The Red Carpet people encountered considerable difficulty in collecting on checks cashed by its customers. Those who came to gamble would cash sizable checks for that purpose and some would stop payment on their return home or would have insufficient funds in their accounts. Hutchins suggested the creation of an independent organization to cash the checks. Hutchins and Robert Bennett set up a company with Hutchins as president and Jean Proctor, an unindicted co-conspirator, as secretary. Hutchins and Robert Bennett were to receive two and one-half percent of the value of the checks handled as their commissions. The Check Cashing Service account was opened in March, 1965, by Hutchins, and it remained active, to a greater or lesser extent, until November, 1965. The use of the mails to transmit the checks cashed by customers of the Red Carpet Club (and of Deano's Lounge) was charged as an element of the conspiracy in Count One of the indictment and as an element of the substantive offenses in Counts Three and Four.
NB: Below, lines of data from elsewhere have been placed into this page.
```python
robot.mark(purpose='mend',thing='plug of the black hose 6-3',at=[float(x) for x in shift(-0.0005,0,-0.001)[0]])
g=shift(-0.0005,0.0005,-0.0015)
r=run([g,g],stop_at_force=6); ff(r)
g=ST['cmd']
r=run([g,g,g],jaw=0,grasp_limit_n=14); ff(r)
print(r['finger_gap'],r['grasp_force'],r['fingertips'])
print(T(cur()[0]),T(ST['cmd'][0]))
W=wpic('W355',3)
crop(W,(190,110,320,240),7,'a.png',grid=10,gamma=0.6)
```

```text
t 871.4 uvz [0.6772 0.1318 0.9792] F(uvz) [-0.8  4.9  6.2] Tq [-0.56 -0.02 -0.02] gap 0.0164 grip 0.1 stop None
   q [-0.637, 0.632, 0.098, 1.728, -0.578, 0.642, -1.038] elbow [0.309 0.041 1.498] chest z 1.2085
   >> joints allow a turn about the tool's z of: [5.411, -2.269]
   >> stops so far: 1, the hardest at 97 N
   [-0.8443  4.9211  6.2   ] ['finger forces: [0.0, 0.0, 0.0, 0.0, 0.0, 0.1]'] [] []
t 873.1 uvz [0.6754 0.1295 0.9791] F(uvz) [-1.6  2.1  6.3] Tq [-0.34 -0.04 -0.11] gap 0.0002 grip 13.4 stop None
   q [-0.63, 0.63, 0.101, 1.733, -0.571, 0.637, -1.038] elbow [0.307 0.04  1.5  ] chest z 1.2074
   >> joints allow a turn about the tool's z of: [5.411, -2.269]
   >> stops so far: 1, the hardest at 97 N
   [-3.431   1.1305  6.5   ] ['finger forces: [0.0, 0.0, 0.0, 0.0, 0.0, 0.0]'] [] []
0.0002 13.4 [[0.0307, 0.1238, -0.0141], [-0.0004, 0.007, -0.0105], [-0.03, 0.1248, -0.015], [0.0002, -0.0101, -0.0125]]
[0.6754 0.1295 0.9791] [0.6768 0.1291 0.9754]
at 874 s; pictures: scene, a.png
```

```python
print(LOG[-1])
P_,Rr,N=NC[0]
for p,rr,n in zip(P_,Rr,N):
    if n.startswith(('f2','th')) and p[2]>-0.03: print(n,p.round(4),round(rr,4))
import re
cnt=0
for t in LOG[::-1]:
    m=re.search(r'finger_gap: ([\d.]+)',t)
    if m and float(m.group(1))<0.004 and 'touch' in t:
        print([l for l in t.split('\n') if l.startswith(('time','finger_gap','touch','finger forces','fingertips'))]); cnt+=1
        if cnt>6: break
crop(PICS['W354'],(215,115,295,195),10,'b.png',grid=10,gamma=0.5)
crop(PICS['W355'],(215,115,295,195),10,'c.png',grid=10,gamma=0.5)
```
Considerable evidence was adducted concerning specific instances of the cashing of checks for customers from outside Mississippi. Typical of the testimony given by the customers was that of John Shipley, who testified that he cashed a number of checks on Louisiana and Alabama banks but that, having concluded that the dice he had been playing with were loaded, he stopped payment.


The Red Carpet Club was closed by a local injunction in June of 1965. Bennett, D'Angelo and Rolling decided to move the gambling operation to a new location. Accordingly, on August 3, 1965, D'Angelo leased an empty restaurant across the street from the Red Carpet. Harry Bennett put up the money to remodel it for use as a gambling casino. Bennett was to receive forty percent of the profits from the new operation (Deano's Lounge); D'Angelo was to receive twenty percent, and Rolling was to receive ten percent. Several months later Arnold, Rolling and others moved the 'juice joint' from the Red Carpet Club to Deano's Lounge. Arnold and Rolling tested the device. It worked satisfactorily for some three or four days. The main switch caught fire. Arnold called Kress in Tulsa and told him about the fire. Two weeks later Kress brought a new switch. He visited Harry Bennett in the latter's office and tried to persuade Bennett to invest sufficient money in the 'juice joint' to insure that it would work efficiently, but Bennett refused to spend any more. Friction developed between Bennett and D'Angelo. D'Angelo bought out Bennett's interest in Deano's and decided to set up a new system of check collection. On October 4, 1965, he sent defendant Whitmire to the bank to open an account under the name of A. D. Marks. Whitmire, who had worked at the Red Carpet Club and was employed in the same capacity at Deano's was paid an additional commission of ten percent of the value of the checks she handled. On November 22, 1965, the Sheriff of Harrison County, having been informed by the Federal Bureau of Investigation that a juice joint was operating in Deano's Lounge, called defendant D'Angelo to his office and told him that he wanted the device removed. The next morning at six o'clock a deputy sheriff went to Deano's and removed the magnetic plates. On that same day D'Angelo handed over to Special Agent Graben a quantity of dice, two pairs of which were magnetized and a number of mis-spotted pairs.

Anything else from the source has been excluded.